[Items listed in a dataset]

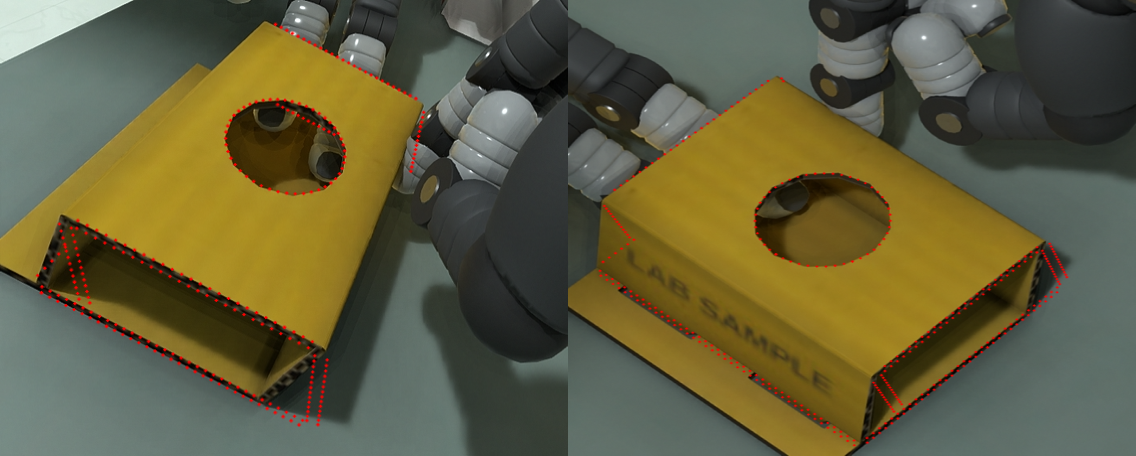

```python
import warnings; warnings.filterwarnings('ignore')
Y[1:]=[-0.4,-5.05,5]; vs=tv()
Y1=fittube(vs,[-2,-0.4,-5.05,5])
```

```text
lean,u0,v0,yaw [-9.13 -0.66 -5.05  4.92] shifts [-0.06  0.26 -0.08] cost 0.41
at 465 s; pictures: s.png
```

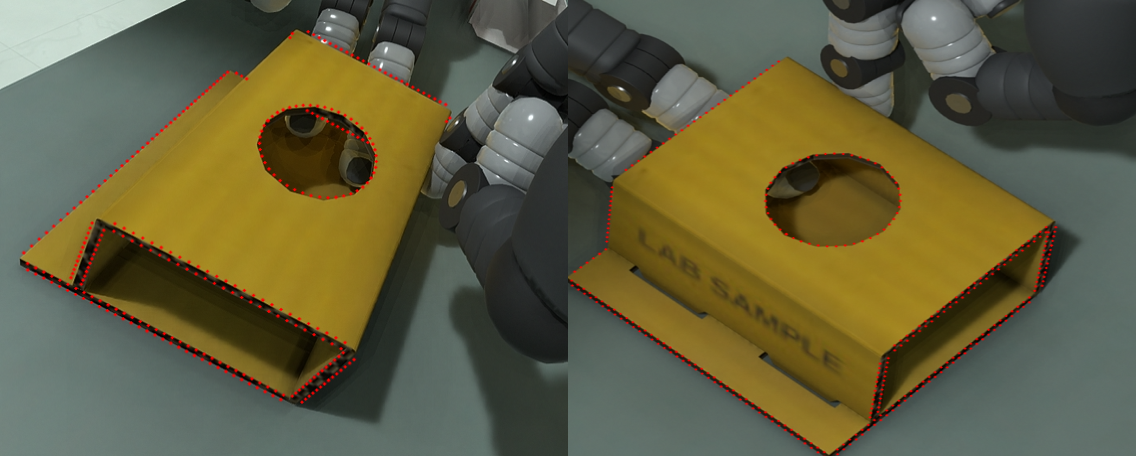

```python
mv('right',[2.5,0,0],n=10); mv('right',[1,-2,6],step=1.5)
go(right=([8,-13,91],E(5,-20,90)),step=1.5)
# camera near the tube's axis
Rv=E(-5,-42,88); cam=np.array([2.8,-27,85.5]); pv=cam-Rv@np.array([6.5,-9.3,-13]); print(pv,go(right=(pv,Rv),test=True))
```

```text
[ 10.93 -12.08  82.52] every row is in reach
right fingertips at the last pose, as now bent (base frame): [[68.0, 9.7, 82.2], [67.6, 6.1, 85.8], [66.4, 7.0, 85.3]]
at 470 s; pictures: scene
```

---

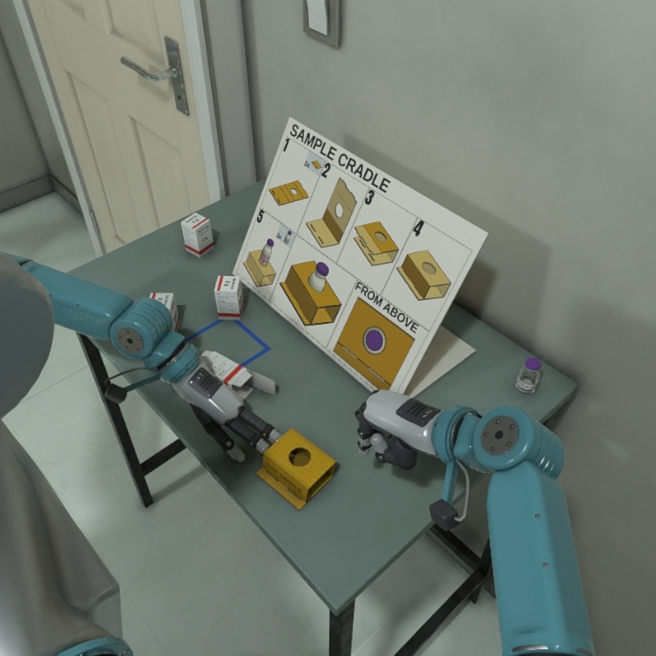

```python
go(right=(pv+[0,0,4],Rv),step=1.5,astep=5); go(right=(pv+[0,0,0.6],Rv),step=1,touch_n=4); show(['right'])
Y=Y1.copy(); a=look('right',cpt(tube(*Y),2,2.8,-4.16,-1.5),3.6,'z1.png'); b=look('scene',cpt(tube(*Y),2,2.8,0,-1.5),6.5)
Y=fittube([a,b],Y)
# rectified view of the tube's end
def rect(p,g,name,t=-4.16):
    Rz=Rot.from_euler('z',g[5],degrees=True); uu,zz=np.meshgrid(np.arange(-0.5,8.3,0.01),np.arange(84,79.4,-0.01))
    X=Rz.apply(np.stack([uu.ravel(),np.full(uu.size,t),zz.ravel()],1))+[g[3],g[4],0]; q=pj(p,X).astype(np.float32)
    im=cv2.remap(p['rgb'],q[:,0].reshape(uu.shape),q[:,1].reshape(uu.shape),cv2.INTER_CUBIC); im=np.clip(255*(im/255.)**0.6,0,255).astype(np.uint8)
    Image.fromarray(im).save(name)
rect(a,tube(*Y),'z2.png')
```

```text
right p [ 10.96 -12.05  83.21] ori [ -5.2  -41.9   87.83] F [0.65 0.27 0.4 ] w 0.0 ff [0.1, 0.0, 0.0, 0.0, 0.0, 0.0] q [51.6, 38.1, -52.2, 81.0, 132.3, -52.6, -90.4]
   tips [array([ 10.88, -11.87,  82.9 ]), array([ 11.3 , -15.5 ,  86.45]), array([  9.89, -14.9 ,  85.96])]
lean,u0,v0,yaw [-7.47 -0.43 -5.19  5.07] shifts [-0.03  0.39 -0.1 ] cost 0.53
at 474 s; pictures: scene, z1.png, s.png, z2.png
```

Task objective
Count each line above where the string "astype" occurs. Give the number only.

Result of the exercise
2